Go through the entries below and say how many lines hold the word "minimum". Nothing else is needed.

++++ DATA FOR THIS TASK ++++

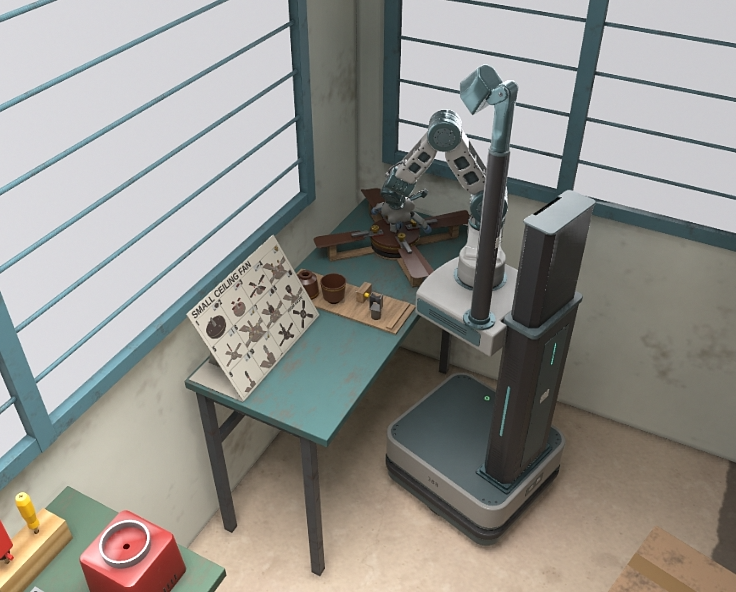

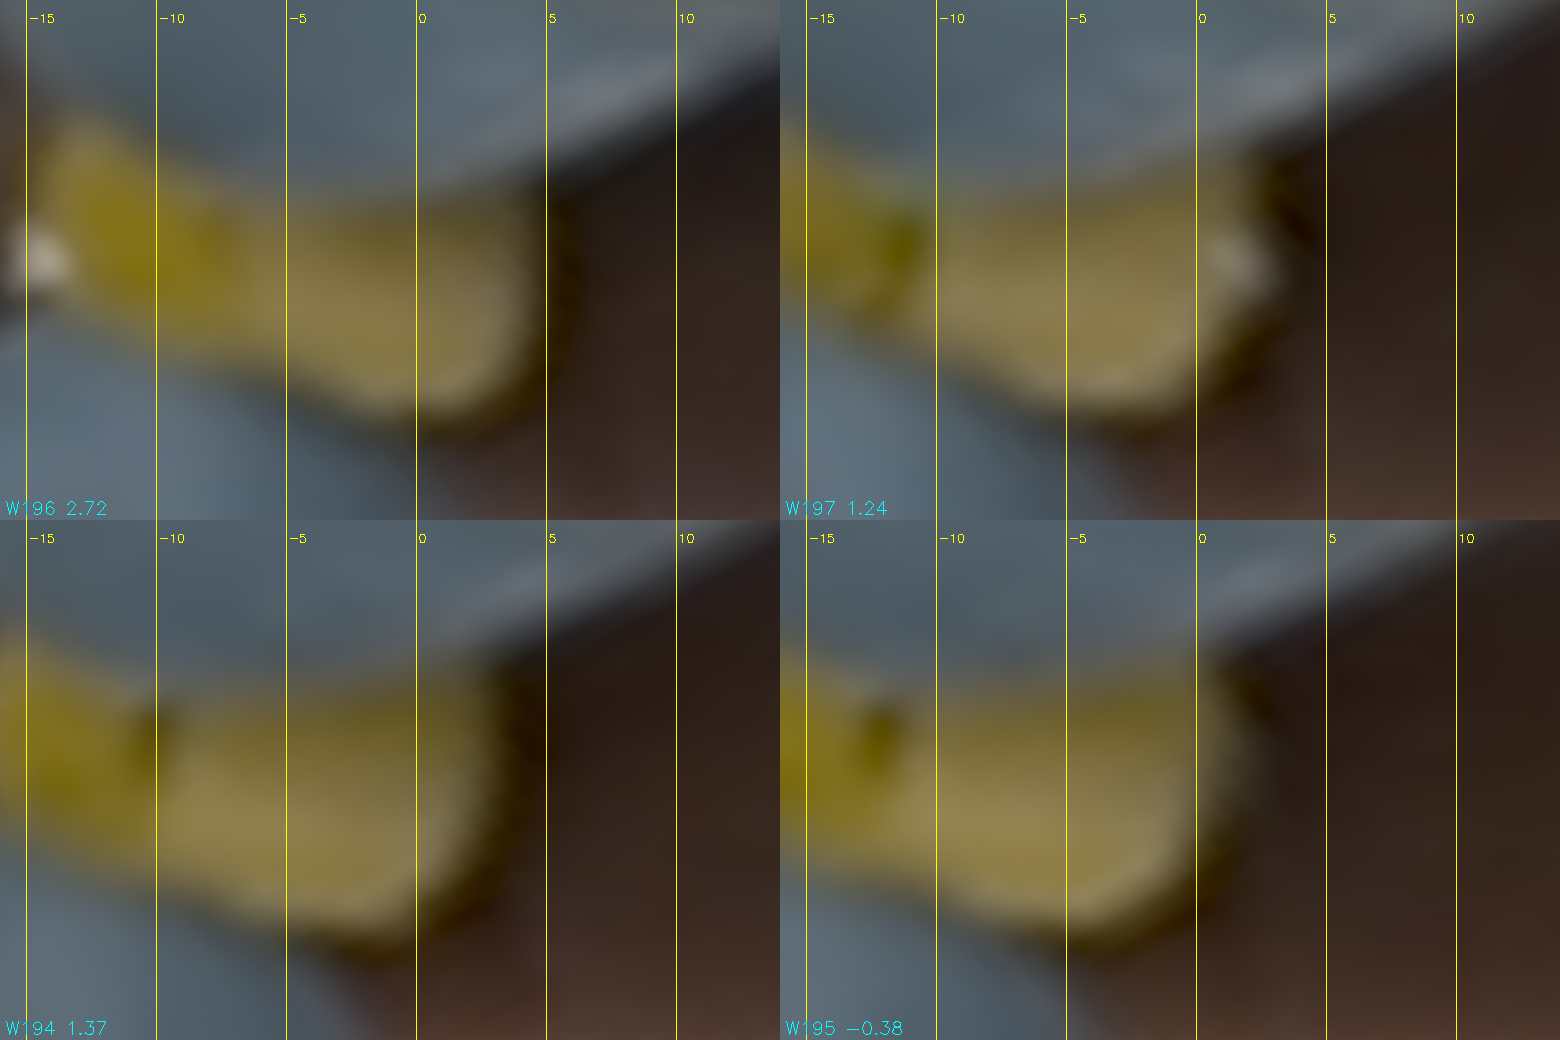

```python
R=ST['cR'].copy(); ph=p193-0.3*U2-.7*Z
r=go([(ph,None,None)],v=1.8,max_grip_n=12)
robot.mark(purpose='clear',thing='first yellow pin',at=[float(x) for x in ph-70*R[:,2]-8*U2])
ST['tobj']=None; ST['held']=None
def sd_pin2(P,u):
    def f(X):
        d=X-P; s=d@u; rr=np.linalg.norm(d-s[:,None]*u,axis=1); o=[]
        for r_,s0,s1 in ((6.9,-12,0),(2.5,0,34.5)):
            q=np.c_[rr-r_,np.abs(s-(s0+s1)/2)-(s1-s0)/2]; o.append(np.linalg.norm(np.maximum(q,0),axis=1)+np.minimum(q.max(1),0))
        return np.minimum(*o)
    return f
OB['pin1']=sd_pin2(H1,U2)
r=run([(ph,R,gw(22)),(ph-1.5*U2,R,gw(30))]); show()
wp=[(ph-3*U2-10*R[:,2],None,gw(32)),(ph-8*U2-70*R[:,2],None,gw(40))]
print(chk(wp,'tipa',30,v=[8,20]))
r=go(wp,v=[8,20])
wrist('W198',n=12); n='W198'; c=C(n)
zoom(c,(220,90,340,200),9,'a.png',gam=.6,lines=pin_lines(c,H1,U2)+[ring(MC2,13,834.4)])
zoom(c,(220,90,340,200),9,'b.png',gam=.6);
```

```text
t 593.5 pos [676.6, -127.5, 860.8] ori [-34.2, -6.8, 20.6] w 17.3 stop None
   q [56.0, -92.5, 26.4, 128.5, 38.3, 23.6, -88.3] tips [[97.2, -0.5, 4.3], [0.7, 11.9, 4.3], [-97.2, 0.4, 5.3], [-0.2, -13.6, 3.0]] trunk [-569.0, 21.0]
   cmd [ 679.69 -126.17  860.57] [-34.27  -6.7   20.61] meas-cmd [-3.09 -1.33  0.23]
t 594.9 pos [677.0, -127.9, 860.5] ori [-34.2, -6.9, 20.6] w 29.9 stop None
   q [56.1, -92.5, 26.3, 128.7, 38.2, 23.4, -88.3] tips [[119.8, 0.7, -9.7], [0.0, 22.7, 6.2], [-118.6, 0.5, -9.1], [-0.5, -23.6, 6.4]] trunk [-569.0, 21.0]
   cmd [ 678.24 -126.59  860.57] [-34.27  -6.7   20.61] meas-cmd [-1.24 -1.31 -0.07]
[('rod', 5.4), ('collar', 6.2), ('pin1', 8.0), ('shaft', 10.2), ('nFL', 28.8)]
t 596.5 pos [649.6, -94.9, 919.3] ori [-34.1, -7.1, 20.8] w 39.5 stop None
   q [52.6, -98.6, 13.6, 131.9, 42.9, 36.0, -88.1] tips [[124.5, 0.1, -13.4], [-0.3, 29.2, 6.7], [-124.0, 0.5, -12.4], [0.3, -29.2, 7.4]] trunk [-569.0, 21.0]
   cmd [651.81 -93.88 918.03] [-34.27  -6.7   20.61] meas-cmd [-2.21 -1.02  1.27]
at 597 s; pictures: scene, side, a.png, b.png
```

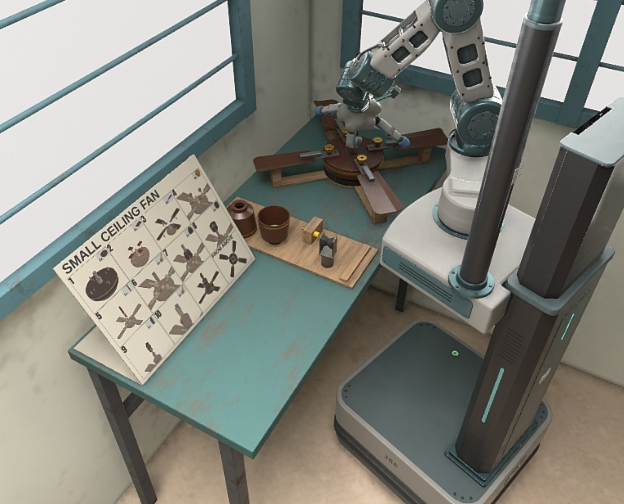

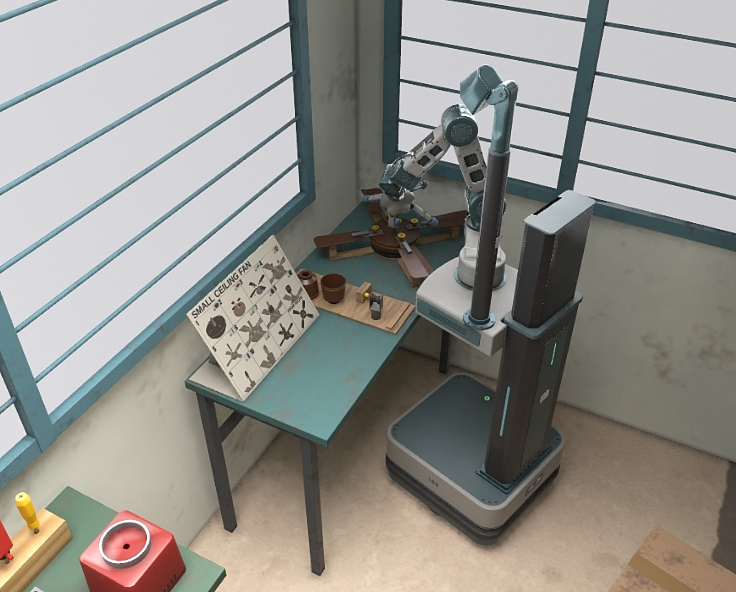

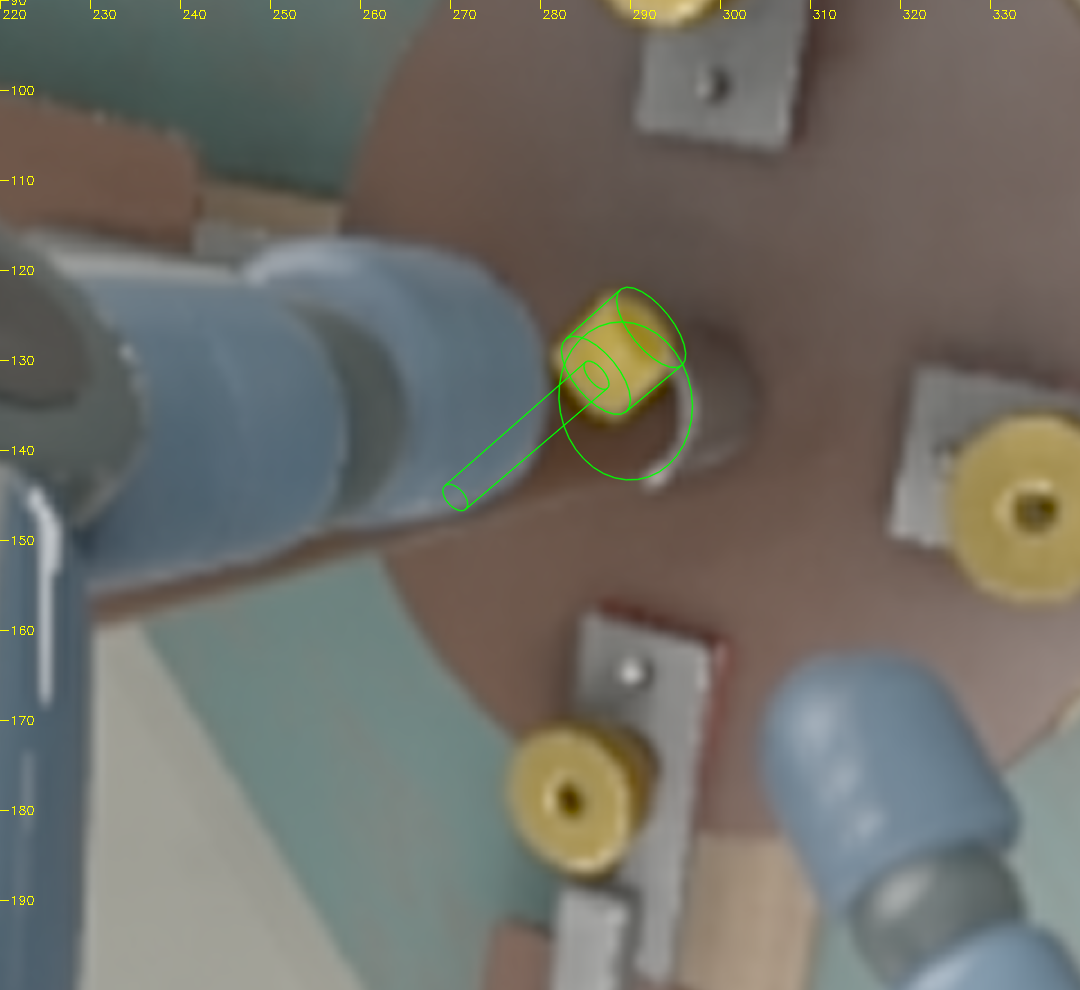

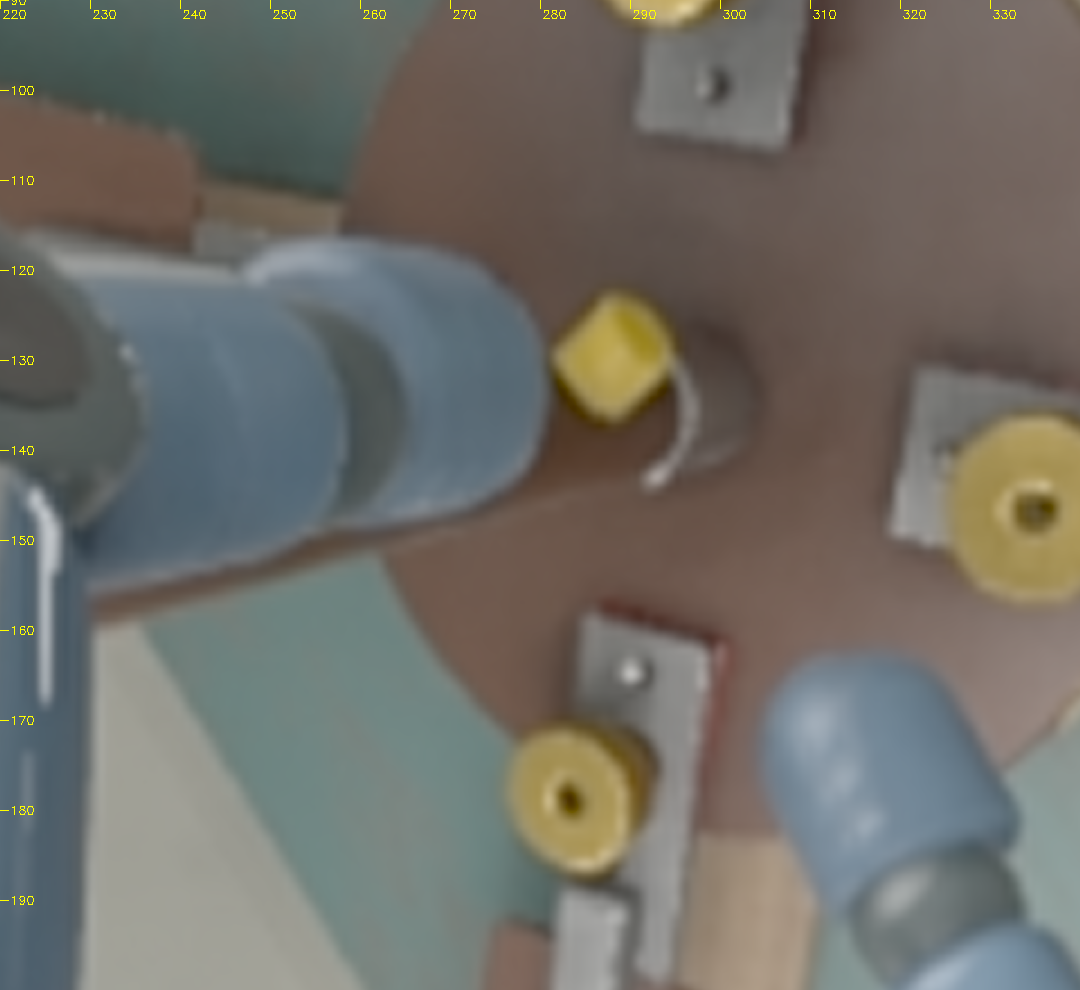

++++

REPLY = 2